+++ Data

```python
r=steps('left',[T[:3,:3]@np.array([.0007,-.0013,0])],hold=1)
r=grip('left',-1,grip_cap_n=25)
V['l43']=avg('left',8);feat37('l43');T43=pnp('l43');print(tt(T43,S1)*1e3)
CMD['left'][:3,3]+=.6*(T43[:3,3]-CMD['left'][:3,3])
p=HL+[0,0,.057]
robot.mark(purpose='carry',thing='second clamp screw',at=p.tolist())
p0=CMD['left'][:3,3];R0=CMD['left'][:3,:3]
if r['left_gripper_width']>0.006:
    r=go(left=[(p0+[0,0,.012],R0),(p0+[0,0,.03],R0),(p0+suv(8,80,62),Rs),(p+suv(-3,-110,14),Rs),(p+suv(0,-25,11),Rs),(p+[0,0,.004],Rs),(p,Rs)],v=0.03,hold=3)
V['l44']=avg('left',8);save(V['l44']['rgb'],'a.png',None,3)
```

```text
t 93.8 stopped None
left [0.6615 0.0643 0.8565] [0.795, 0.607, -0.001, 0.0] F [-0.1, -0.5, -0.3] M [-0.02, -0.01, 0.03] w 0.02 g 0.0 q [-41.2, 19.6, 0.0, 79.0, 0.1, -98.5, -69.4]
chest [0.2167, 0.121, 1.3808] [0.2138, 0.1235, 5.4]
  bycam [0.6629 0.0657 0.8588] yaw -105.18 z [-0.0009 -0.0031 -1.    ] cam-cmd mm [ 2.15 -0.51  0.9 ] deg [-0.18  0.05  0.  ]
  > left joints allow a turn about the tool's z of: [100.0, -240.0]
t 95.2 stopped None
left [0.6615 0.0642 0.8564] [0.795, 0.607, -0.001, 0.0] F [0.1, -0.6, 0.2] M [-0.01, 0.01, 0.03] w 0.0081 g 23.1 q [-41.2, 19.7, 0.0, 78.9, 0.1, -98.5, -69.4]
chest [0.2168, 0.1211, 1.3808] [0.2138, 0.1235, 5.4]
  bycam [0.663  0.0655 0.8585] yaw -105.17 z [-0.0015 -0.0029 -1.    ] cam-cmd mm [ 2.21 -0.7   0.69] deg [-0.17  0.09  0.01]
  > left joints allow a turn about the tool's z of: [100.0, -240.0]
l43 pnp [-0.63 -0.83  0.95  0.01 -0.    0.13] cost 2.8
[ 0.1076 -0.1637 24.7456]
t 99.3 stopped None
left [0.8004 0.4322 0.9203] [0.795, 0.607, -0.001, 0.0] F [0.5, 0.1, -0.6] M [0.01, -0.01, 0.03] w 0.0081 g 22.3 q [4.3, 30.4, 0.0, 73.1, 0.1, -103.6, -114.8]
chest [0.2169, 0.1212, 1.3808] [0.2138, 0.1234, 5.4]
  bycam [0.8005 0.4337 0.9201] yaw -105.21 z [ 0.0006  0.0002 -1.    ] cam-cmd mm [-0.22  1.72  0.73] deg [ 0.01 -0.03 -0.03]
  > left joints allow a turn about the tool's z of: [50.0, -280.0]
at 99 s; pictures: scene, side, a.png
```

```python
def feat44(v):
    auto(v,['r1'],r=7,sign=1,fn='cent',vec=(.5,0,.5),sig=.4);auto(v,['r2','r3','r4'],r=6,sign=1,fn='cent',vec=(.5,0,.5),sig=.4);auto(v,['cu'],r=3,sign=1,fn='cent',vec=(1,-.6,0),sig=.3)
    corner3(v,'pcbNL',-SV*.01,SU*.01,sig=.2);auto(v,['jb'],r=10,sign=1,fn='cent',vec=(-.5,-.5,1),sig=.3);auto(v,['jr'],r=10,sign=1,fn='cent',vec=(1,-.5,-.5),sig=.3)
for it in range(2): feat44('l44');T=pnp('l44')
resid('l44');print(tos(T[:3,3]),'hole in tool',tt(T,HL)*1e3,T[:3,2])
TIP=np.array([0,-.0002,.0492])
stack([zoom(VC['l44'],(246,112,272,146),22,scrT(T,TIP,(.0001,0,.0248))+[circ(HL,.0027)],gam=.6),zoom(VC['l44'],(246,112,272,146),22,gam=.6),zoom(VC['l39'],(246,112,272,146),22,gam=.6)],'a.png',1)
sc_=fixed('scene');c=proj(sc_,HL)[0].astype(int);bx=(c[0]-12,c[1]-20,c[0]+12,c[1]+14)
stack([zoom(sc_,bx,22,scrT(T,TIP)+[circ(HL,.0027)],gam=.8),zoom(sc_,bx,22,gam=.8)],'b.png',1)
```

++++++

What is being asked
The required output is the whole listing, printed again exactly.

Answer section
```python
r=steps('left',[T[:3,:3]@np.array([.0007,-.0013,0])],hold=1)
r=grip('left',-1,grip_cap_n=25)
V['l43']=avg('left',8);feat37('l43');T43=pnp('l43');print(tt(T43,S1)*1e3)
CMD['left'][:3,3]+=.6*(T43[:3,3]-CMD['left'][:3,3])
p=HL+[0,0,.057]
robot.mark(purpose='carry',thing='second clamp screw',at=p.tolist())
p0=CMD['left'][:3,3];R0=CMD['left'][:3,:3]
if r['left_gripper_width']>0.006:
    r=go(left=[(p0+[0,0,.012],R0),(p0+[0,0,.03],R0),(p0+suv(8,80,62),Rs),(p+suv(-3,-110,14),Rs),(p+suv(0,-25,11),Rs),(p+[0,0,.004],Rs),(p,Rs)],v=0.03,hold=3)
V['l44']=avg('left',8);save(V['l44']['rgb'],'a.png',None,3)
```

```text
t 93.8 stopped None
left [0.6615 0.0643 0.8565] [0.795, 0.607, -0.001, 0.0] F [-0.1, -0.5, -0.3] M [-0.02, -0.01, 0.03] w 0.02 g 0.0 q [-41.2, 19.6, 0.0, 79.0, 0.1, -98.5, -69.4]
chest [0.2167, 0.121, 1.3808] [0.2138, 0.1235, 5.4]
  bycam [0.6629 0.0657 0.8588] yaw -105.18 z [-0.0009 -0.0031 -1.    ] cam-cmd mm [ 2.15 -0.51  0.9 ] deg [-0.18  0.05  0.  ]
  > left joints allow a turn about the tool's z of: [100.0, -240.0]
t 95.2 stopped None
left [0.6615 0.0642 0.8564] [0.795, 0.607, -0.001, 0.0] F [0.1, -0.6, 0.2] M [-0.01, 0.01, 0.03] w 0.0081 g 23.1 q [-41.2, 19.7, 0.0, 78.9, 0.1, -98.5, -69.4]
chest [0.2168, 0.1211, 1.3808] [0.2138, 0.1235, 5.4]
  bycam [0.663  0.0655 0.8585] yaw -105.17 z [-0.0015 -0.0029 -1.    ] cam-cmd mm [ 2.21 -0.7   0.69] deg [-0.17  0.09  0.01]
  > left joints allow a turn about the tool's z of: [100.0, -240.0]
l43 pnp [-0.63 -0.83  0.95  0.01 -0.    0.13] cost 2.8
[ 0.1076 -0.1637 24.7456]
t 99.3 stopped None
left [0.8004 0.4322 0.9203] [0.795, 0.607, -0.001, 0.0] F [0.5, 0.1, -0.6] M [0.01, -0.01, 0.03] w 0.0081 g 22.3 q [4.3, 30.4, 0.0, 73.1, 0.1, -103.6, -114.8]
chest [0.2169, 0.1212, 1.3808] [0.2138, 0.1234, 5.4]
  bycam [0.8005 0.4337 0.9201] yaw -105.21 z [ 0.0006  0.0002 -1.    ] cam-cmd mm [-0.22  1.72  0.73] deg [ 0.01 -0.03 -0.03]
  > left joints allow a turn about the tool's z of: [50.0, -280.0]
at 99 s; pictures: scene, side, a.png
```

```python
def feat44(v):
    auto(v,['r1'],r=7,sign=1,fn='cent',vec=(.5,0,.5),sig=.4);auto(v,['r2','r3','r4'],r=6,sign=1,fn='cent',vec=(.5,0,.5),sig=.4);auto(v,['cu'],r=3,sign=1,fn='cent',vec=(1,-.6,0),sig=.3)
    corner3(v,'pcbNL',-SV*.01,SU*.01,sig=.2);auto(v,['jb'],r=10,sign=1,fn='cent',vec=(-.5,-.5,1),sig=.3);auto(v,['jr'],r=10,sign=1,fn='cent',vec=(1,-.5,-.5),sig=.3)
for it in range(2): feat44('l44');T=pnp('l44')
resid('l44');print(tos(T[:3,3]),'hole in tool',tt(T,HL)*1e3,T[:3,2])
TIP=np.array([0,-.0002,.0492])
stack([zoom(VC['l44'],(246,112,272,146),22,scrT(T,TIP,(.0001,0,.0248))+[circ(HL,.0027)],gam=.6),zoom(VC['l44'],(246,112,272,146),22,gam=.6),zoom(VC['l39'],(246,112,272,146),22,gam=.6)],'a.png',1)
sc_=fixed('scene');c=proj(sc_,HL)[0].astype(int);bx=(c[0]-12,c[1]-20,c[0]+12,c[1]+14)
stack([zoom(sc_,bx,22,scrT(T,TIP)+[circ(HL,.0027)],gam=.8),zoom(sc_,bx,22,gam=.8)],'b.png',1)
```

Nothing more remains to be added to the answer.